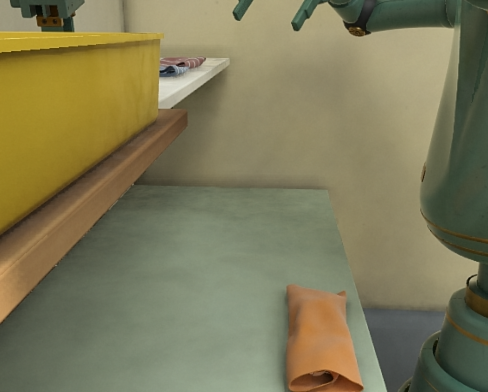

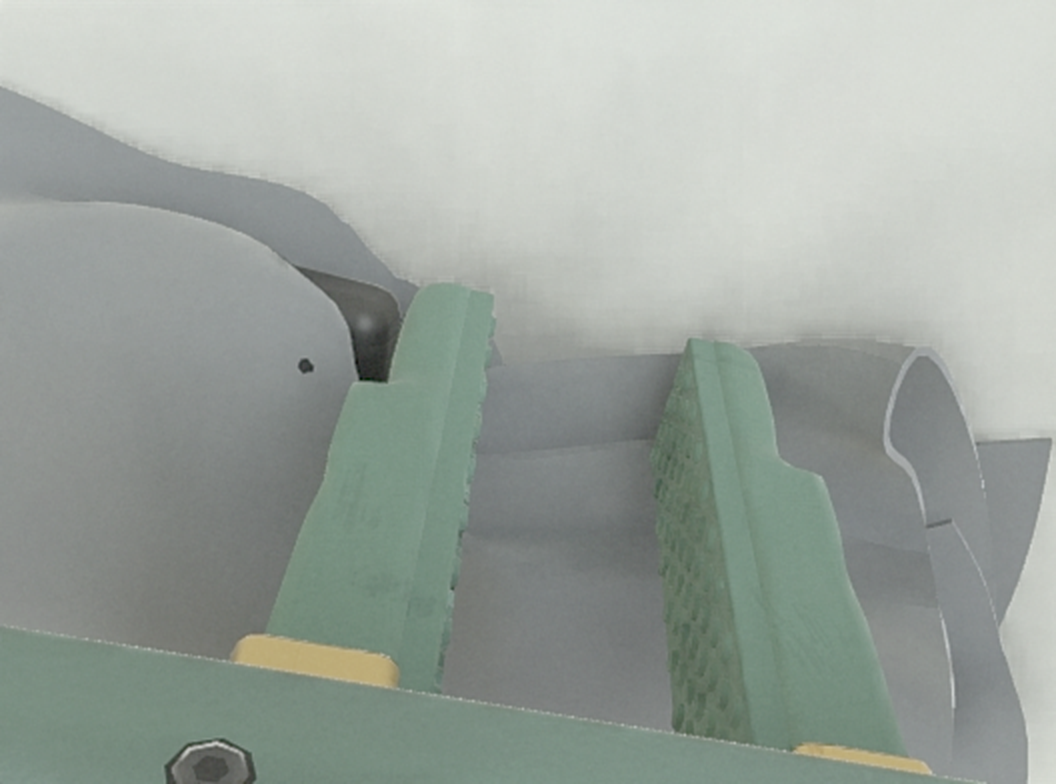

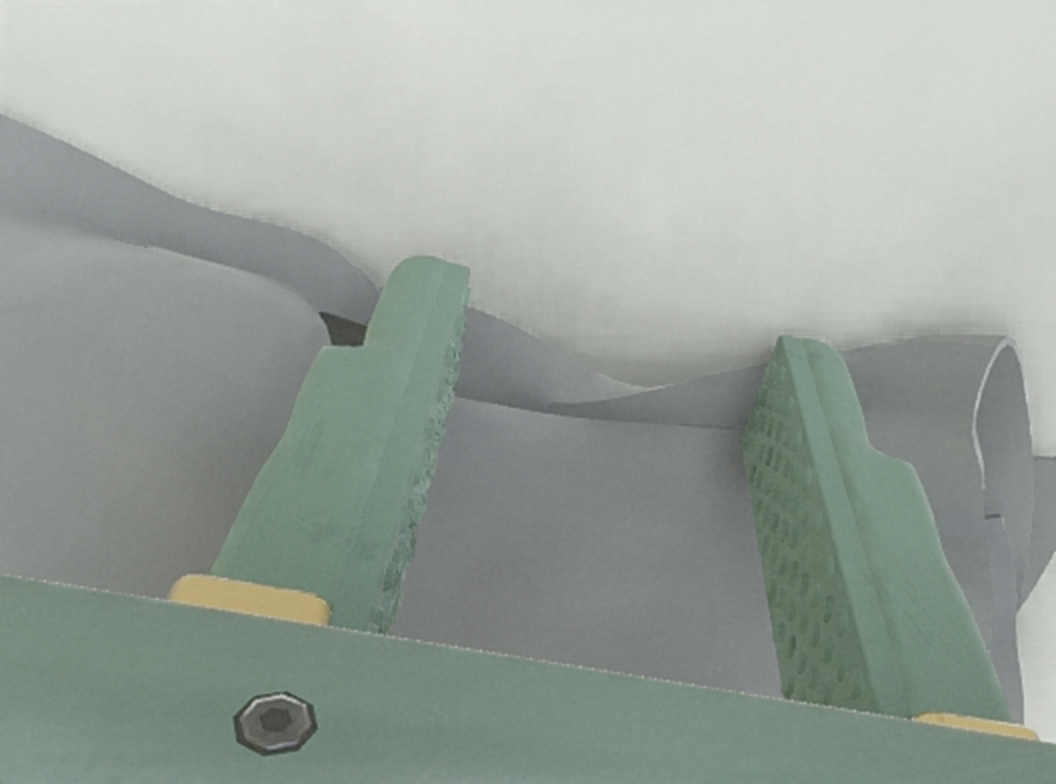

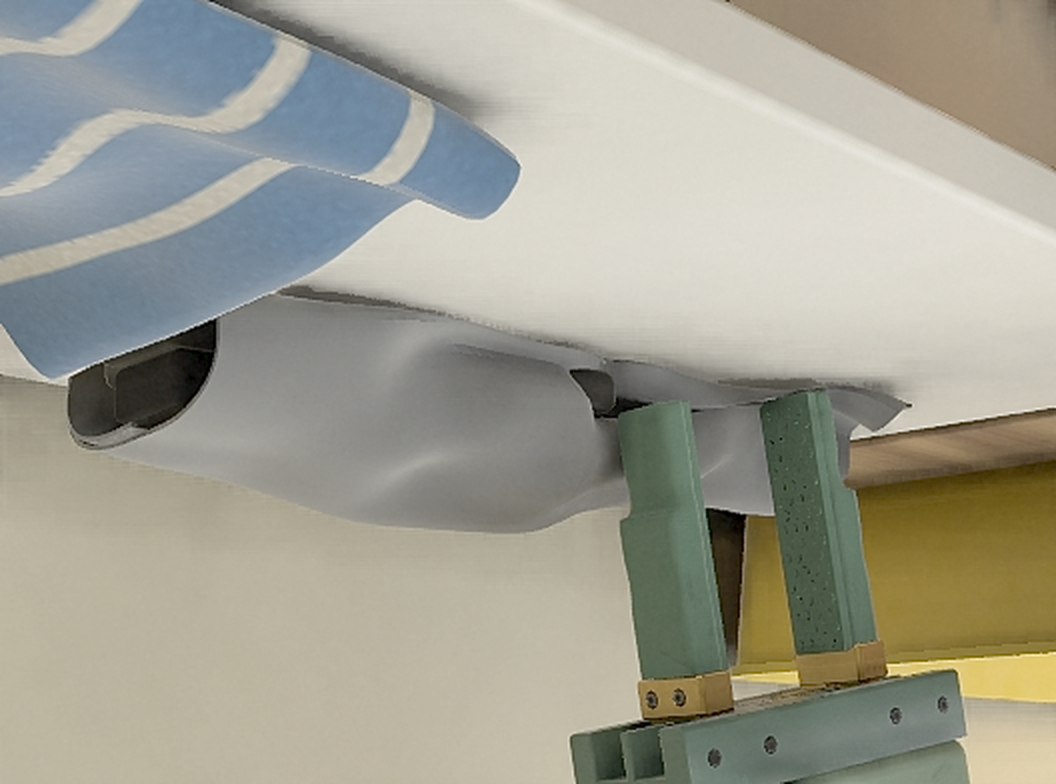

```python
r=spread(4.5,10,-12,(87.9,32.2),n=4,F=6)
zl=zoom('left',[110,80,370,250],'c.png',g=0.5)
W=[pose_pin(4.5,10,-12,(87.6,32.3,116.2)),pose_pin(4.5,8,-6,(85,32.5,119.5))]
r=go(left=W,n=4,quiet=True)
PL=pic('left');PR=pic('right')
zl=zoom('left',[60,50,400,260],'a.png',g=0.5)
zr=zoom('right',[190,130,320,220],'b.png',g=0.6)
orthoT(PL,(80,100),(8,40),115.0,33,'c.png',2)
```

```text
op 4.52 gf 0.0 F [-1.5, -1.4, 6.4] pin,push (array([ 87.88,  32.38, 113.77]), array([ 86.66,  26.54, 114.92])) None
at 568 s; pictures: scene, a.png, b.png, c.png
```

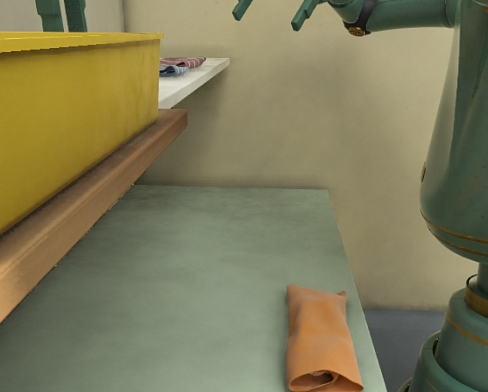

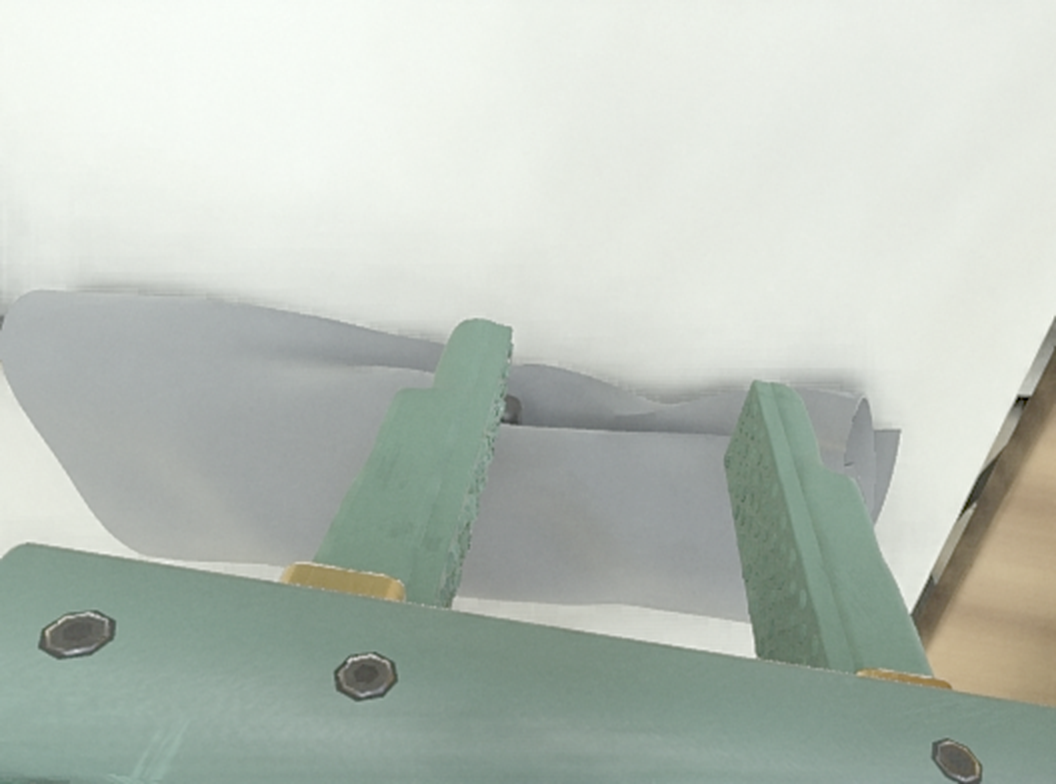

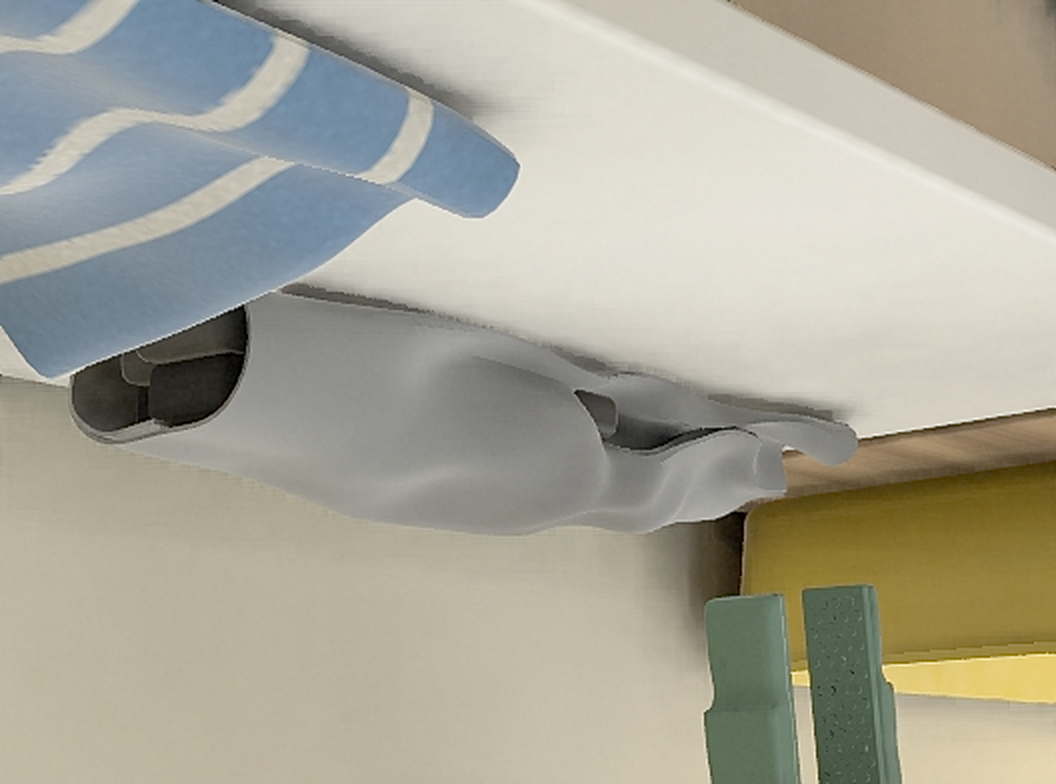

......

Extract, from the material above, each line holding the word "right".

PL=pic('left');PR=pic('right')
zr=zoom('right',[190,130,320,220],'b.png',g=0.6)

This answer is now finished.